Esta pesquisa envolveu um grande esforço na leitura e entendimento da Idade

Antiga Grega, na qual evidenciamos a importância do mito e da religião na

compreensão total do homem grego, que não tem a sua vida individual e pública

separada do contexto religioso. Mais adiante, detalhamos os conceitos fundamentais dos

principais movimentos da religião antiga grega, isto é, os Mistérios de Elêusis, o

Dionisismo e o Orfismo, as quais possuem vários elementos escatológicos que

subsidiaram os pitagóricos e Platão a elaborar bem os conceitos de corpo, alma,

dualismo corpo-alma, imortalidade da alma e suas provas, os destinos (lugar/estados)

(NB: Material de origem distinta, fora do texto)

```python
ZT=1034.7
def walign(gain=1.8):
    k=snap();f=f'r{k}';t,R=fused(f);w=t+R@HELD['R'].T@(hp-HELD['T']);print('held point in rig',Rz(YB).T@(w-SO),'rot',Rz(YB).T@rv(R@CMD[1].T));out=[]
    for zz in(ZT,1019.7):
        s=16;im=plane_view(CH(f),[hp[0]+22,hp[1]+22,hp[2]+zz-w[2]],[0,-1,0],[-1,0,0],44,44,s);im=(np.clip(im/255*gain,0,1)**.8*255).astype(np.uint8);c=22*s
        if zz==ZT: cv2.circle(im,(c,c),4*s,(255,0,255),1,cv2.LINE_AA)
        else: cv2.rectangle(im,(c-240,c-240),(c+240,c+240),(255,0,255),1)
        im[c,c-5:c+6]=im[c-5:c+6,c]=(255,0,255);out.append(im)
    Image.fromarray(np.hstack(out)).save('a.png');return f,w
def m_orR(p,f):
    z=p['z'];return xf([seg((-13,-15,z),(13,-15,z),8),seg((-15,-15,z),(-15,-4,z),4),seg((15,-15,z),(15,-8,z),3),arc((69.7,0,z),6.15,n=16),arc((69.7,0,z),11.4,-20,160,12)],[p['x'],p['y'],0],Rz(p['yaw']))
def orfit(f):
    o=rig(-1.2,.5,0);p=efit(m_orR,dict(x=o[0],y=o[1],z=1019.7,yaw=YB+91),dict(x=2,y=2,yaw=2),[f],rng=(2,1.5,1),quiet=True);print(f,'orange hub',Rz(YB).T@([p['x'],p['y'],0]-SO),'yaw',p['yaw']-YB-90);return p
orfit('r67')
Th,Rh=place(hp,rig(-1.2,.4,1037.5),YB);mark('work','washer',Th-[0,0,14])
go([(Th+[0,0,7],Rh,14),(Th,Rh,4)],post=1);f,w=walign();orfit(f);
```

escatológicos da alma e a metempsicose (transmigração/reencarnação) da alma,

elementos presentes na construção do modelo escatológico tradicional católico, bem

como a formação da consciência e a doutrina escatológica cristã como um todo.

Não tínhamos o objetivo de criticar cada ponto de helenização dentro da

doutrina escatológica tradicional católica, mas em alguns momentos mostramos

algumas evidências, sobretudo, na conceitualização de juízo particular e final,

purgatório como lugar intermediário, inferno e céu.

Nossa pesquisa teve como foco também, mesmo que de maneira introdutória,

mostrar os problemas atuais enfrentados pela Igreja a partir de críticas da teologia da

libertação, cujos autores analisados foram Renold Blank, João Batista Libânio e

Leonardo Boff, trabalhando, sobretudo, as críticas ao modelo escatológico tradicional

da presença do platonismo e temporalismo na visão do além, e também detalhando um

pouco sobre a ressignificação que esses autores dão ao criar um modelo escatológico da

ressurreição imediata que propõe uma nova compreensão dos juízos particular e final,

do purgatório, do inferno e do céu.

Acreditamos que o objetivo da pesquisa foi concluído, mas não encerrado, uma

vez que se abre uma grande perspectiva de estudo na linha de pesquisa escatologia e

teologia da libertação, a fim de contribuir ainda mais para uma nova compreensão de

salvação (soteriologia) e ressurreição imediata (escatologia).